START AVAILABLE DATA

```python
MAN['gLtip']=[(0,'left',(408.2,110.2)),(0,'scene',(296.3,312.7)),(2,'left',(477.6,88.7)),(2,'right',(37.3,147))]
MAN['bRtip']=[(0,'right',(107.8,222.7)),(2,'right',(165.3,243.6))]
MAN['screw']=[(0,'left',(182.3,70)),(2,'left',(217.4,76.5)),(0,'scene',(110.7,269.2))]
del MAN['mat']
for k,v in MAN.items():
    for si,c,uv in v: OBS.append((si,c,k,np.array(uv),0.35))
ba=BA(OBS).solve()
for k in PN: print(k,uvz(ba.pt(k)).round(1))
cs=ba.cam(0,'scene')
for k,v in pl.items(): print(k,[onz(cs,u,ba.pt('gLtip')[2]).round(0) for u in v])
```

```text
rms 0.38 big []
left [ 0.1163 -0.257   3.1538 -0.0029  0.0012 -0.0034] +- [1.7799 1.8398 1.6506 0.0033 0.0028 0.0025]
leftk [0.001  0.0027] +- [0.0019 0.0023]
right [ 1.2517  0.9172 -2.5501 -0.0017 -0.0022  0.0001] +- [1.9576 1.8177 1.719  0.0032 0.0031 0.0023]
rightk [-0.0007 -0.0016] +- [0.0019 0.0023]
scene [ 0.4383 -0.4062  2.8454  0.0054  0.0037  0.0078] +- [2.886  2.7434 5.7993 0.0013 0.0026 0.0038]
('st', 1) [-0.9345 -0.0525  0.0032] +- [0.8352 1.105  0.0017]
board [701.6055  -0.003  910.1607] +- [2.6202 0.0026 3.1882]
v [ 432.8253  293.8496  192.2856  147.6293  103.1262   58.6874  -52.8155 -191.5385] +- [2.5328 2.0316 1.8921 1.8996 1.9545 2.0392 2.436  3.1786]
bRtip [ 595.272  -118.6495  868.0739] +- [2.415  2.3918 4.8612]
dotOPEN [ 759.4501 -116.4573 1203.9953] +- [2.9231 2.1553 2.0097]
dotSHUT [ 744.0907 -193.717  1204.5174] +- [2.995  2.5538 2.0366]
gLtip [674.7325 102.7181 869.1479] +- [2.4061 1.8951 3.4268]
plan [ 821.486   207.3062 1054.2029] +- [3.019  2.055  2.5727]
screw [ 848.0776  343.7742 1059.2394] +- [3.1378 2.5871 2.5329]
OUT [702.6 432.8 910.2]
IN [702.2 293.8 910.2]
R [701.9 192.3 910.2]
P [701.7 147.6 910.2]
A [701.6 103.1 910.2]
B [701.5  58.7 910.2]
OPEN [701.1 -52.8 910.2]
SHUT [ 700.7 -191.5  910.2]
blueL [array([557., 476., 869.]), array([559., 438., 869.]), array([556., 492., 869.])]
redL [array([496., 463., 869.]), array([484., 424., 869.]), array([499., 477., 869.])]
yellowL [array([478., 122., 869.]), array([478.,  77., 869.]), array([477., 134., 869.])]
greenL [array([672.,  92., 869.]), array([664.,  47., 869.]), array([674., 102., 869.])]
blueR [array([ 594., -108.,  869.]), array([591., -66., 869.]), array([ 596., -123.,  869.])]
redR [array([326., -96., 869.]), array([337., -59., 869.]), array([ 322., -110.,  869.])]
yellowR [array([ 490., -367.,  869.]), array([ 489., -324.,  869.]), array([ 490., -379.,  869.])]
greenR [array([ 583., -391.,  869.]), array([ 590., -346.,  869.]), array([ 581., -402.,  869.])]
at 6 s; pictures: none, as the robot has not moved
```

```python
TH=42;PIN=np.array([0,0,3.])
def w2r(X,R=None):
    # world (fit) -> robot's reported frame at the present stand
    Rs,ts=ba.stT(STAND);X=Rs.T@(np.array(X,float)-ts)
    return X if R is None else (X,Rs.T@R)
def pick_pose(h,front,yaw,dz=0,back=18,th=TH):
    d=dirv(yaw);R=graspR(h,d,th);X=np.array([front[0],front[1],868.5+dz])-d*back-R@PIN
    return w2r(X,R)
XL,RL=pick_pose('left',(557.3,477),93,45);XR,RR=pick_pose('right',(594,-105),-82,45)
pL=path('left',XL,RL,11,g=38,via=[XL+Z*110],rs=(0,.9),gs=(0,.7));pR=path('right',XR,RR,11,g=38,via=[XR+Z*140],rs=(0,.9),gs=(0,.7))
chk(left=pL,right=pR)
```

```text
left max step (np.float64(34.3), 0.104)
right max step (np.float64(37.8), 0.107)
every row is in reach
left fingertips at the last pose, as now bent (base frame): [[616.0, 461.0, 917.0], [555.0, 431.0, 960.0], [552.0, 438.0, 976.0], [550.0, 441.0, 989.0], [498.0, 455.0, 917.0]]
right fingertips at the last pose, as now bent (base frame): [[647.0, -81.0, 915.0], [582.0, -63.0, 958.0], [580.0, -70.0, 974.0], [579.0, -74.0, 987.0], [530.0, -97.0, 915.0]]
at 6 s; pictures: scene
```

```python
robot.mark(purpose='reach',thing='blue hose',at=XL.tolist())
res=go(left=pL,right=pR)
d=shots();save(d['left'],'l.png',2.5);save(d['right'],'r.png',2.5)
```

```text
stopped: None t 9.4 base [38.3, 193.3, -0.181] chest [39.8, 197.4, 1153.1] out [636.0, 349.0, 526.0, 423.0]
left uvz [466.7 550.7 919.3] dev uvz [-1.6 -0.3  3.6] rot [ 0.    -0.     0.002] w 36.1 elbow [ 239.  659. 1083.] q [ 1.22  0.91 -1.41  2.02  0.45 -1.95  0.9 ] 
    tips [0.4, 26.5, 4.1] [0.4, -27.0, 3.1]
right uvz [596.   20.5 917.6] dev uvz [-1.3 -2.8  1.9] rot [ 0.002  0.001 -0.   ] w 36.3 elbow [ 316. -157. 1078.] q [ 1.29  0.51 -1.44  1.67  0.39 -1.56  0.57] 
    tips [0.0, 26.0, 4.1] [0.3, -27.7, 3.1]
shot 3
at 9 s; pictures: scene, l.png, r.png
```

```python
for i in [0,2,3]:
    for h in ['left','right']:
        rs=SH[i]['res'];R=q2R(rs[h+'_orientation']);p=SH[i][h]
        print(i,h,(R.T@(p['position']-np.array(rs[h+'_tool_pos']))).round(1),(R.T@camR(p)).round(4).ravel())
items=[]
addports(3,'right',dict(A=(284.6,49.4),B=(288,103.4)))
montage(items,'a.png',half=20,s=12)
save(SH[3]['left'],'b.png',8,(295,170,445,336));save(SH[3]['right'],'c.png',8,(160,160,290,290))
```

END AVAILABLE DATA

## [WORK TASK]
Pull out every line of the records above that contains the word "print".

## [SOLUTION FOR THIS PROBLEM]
for k in PN: print(k,uvz(ba.pt(k)).round(1))
for k,v in pl.items(): print(k,[onz(cs,u,ba.pt('gLtip')[2]).round(0) for u in v])
        print(i,h,(R.T@(p['position']-np.array(rs[h+'_tool_pos']))).round(1),(R.T@camR(p)).round(4).ravel())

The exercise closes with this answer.